We identified significant DEGs through high-throughput sequencing. These genes were primarily enriched in inflammatory activation, epithelial-mesenchymal transition (EMT) and tight junction organization. Upregulated expression of both CREB3 L3 and C-reactive protein (CRP) in bladder urothelium from patients with DCP was accompanied by upregulated EMT markers including N-cadherin and vimentin proteins, but downregulated E-cadherin. Silencing CREB3 L3 attenuated the protein expression of CRP and EMT in SV-HUC-1 urothelial cells under hyperglycemic conditions and in the diabetes mellitus rat model at 4, 8, and 12 weeks. CREB3 L3 knockdown also reversed downregulation of the tight junction proteins occludin and claudin 1.

CONCLUSION

Hyperglycemia induces the upregulation of CREB3 L3 expression, thereby promoting the EMT and impairing tight junctions in bladder urothelial cells. Targeting CREB3 L3 in bladder urothelial cells is likely to be a key approach in preventing and treating DCP.
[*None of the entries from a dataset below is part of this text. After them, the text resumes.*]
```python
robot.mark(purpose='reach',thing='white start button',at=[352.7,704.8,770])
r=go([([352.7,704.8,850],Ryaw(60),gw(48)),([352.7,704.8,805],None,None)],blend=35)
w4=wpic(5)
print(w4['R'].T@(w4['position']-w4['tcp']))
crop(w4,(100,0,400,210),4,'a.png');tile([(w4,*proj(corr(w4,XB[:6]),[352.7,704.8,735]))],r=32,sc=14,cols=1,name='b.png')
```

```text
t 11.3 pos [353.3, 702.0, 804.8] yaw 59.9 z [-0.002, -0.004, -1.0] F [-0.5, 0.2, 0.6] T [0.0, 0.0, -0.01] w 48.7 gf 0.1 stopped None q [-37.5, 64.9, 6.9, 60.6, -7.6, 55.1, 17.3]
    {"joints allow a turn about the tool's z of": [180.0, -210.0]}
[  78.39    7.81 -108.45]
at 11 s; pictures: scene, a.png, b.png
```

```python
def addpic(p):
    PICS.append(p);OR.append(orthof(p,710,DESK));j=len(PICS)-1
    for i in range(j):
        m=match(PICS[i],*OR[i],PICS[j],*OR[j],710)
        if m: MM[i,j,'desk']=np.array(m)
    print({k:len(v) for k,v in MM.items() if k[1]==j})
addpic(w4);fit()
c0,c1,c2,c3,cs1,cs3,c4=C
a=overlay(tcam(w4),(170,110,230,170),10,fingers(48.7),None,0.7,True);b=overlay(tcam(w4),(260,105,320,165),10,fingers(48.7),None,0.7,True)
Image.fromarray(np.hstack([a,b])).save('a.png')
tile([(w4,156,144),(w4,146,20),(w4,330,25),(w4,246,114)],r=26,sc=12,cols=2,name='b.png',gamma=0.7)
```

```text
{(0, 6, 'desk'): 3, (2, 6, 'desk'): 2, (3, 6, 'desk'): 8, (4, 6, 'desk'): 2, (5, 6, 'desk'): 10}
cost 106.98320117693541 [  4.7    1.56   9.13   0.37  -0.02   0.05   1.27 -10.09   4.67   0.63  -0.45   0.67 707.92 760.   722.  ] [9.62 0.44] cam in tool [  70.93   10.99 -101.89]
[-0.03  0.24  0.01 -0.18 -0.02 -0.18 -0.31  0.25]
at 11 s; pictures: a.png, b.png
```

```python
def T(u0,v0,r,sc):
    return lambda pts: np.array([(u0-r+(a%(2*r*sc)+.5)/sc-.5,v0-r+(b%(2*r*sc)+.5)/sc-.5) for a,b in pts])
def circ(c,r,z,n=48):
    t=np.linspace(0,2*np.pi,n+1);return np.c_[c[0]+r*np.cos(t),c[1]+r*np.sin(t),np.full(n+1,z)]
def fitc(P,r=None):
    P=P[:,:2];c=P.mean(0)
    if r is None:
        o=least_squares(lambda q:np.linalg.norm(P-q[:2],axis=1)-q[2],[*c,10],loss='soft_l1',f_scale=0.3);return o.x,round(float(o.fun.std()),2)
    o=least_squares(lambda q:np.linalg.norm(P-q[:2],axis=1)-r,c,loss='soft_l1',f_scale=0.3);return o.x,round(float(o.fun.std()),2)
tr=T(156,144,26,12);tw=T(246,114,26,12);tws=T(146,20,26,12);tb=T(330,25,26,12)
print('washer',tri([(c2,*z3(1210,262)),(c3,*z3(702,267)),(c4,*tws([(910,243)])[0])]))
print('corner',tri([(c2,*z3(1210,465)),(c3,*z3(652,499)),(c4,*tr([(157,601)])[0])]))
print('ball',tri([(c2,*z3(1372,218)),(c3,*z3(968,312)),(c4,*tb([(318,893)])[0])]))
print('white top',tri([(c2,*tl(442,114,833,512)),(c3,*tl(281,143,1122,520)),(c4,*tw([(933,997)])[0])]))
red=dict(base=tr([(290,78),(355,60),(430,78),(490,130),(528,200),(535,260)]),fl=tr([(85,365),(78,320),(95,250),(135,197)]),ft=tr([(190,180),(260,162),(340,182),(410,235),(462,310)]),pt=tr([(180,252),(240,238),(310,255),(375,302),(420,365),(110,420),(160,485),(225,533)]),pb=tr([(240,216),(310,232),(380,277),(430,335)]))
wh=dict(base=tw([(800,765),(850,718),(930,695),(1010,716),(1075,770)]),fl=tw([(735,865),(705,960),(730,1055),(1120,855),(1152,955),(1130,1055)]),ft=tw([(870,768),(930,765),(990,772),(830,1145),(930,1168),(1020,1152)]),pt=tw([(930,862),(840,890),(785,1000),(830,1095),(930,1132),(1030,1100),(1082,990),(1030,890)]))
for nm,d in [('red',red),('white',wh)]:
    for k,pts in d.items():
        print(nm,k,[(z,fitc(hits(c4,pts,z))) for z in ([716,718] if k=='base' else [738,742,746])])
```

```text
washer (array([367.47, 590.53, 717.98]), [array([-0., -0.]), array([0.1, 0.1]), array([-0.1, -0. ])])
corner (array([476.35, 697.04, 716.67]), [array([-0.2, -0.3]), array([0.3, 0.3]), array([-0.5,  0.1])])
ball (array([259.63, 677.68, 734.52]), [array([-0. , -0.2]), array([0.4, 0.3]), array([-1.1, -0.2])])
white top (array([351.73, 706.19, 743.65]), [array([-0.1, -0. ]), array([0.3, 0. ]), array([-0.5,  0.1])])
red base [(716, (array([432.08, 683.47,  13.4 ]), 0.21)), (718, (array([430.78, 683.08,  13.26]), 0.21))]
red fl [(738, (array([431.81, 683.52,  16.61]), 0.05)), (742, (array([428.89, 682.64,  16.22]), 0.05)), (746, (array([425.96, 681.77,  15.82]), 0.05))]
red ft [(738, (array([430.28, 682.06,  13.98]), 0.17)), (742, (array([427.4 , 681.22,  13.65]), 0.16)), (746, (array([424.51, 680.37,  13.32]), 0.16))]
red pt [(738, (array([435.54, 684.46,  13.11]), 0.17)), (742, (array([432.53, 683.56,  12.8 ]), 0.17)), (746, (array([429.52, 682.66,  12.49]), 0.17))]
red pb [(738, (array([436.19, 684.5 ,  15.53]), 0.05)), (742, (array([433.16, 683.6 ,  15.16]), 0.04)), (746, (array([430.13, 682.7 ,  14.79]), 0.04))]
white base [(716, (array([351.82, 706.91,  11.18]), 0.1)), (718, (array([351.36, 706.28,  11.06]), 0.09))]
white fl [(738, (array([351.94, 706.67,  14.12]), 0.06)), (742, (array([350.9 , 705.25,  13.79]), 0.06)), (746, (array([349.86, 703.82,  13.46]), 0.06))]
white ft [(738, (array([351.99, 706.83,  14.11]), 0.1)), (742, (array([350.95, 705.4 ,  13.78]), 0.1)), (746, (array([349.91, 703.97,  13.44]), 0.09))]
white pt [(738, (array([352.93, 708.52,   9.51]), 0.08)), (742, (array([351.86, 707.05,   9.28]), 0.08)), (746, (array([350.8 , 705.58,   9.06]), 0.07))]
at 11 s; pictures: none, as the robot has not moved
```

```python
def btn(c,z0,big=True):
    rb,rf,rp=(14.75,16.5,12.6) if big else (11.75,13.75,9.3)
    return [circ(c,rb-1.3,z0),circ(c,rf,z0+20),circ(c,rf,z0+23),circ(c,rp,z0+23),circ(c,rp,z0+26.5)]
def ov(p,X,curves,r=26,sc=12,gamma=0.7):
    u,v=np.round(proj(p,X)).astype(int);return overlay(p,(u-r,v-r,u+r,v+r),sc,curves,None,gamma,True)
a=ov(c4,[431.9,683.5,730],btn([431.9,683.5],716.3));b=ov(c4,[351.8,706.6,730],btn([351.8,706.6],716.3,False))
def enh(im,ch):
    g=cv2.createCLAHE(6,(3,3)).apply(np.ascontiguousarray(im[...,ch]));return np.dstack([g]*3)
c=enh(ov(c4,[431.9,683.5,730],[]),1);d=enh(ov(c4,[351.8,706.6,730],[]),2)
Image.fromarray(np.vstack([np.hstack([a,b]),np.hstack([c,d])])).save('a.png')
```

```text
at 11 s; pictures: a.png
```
Keywords: Diabetic cystopathy; Epithelial-mesenchymal transition; Hyperglycemia

Core Tip: Diabetic cystopathy (DCP), a debilitating complication of diabetes mellitus, involves hyperglycemia-driven bladder dysfunction. This study identified cAMP-responsive element-binding protein 3 like 3 (CREB3 L3) as a novel mediator of DCP pathogenesis. Chronic hyperglycemia induced CREB3 L3 overexpression in bladder urothelium, promoting C-reactive protein-dependent inflammation, epithelial-mesenchymal transition (EMT), and tight junction disruption. Silencing CREB3 L3 in SV-HUC-1 urothelial cells and a DCP rat model reversed EMT markers (downregulation of N-cadherin downregulation and upregulation of E-cadherin), restored barrier proteins (occludin/claudin 1), and attenuated bladder remodeling. These findings establish CREB3 L3 as a therapeutic target to preserve urothelial integrity and mitigate DCP progression.